Подтвердить что ты не робот

Почему QuickSort использует O (log (n)) дополнительное пространство?

Я реализовал ниже алгоритм быстрой сортировки. Интернет Я читал, что у него есть потребность в пространстве O (log (n)). Почему это так? Я не создаю никаких дополнительных структур данных.

Это потому, что моя рекурсия будет использовать дополнительное пространство в стеке? Если это так, возможно ли это сделать с меньшим объемом памяти, не имея его рекурсивного (вместо этого сделать его итеративным)?
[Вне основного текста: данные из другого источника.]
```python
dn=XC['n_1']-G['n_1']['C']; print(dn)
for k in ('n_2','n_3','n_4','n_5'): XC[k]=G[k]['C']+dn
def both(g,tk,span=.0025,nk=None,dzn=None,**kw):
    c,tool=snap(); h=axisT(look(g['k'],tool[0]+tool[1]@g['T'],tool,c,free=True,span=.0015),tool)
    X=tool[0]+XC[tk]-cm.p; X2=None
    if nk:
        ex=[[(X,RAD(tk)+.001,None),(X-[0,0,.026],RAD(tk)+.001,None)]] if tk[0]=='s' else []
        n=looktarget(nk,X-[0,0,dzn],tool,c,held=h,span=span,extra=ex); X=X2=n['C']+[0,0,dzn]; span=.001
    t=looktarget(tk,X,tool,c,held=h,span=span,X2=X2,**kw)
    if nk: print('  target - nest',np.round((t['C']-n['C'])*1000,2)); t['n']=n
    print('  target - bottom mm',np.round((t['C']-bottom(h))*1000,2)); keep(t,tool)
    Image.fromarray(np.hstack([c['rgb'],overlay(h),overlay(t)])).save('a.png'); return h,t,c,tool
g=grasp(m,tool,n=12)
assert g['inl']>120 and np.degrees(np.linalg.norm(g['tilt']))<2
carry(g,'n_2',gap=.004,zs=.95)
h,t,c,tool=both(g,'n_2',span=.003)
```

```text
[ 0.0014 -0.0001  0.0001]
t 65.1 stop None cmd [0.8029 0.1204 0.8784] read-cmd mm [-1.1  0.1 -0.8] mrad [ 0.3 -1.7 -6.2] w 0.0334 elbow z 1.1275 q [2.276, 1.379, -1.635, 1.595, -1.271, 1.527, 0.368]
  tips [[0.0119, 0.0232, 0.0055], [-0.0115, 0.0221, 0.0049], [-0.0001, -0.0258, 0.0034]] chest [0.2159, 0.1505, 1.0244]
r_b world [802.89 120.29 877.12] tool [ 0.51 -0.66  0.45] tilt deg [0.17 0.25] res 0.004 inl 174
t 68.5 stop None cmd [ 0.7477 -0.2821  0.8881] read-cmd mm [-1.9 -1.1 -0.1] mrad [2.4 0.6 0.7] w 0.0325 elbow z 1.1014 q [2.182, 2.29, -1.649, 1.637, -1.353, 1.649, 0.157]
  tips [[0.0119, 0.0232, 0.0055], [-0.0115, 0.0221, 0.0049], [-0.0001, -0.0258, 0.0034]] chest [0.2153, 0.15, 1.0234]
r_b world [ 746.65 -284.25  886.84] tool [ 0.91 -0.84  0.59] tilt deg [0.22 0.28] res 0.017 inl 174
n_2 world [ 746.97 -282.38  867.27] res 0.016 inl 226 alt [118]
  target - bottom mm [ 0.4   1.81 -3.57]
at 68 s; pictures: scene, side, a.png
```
private static void quickSort (int[] array, int left, int right) {
    int index = partition(array, left, right);

    //Sort left half
    if (left < index - 1)
        quickSort(array, left, index - 1);

    //Sort right half
    if (index < right)
        quickSort(array, index , right);
}

private static int partition (int array[], int left, int right) {
    int pivot = array[(left + right) / 2]; //Pick pivot point
    while (left <= right) {
        //Find element on left that should be on right
        while (array[left] < pivot)
            left++;

        //Find element on right that should be on left
        while (array[right] > pivot)
            right--;

        //Swap elements and move left and right indices
        if (left <= right) {
            int temp = array[left];
            array[left] = array[right];
            array[right] = temp;
            left++;
            right--;
        }
    }
    return left;
}
4b9b3361

Ответ 1

Исправить, дополнительное пространство - это фреймы кадров журнала (n). Из статьи Википедии Quicksort:

Существует более сложная версия, в которой используется отдельный раздел алгоритм и может достичь полной сортировки с использованием пространства O (log n) (не подсчет ввода) в среднем (для стека вызовов).

Кроме того, я думаю, что сделать его итеративным невозможно, потому что это не хвост рекурсивный.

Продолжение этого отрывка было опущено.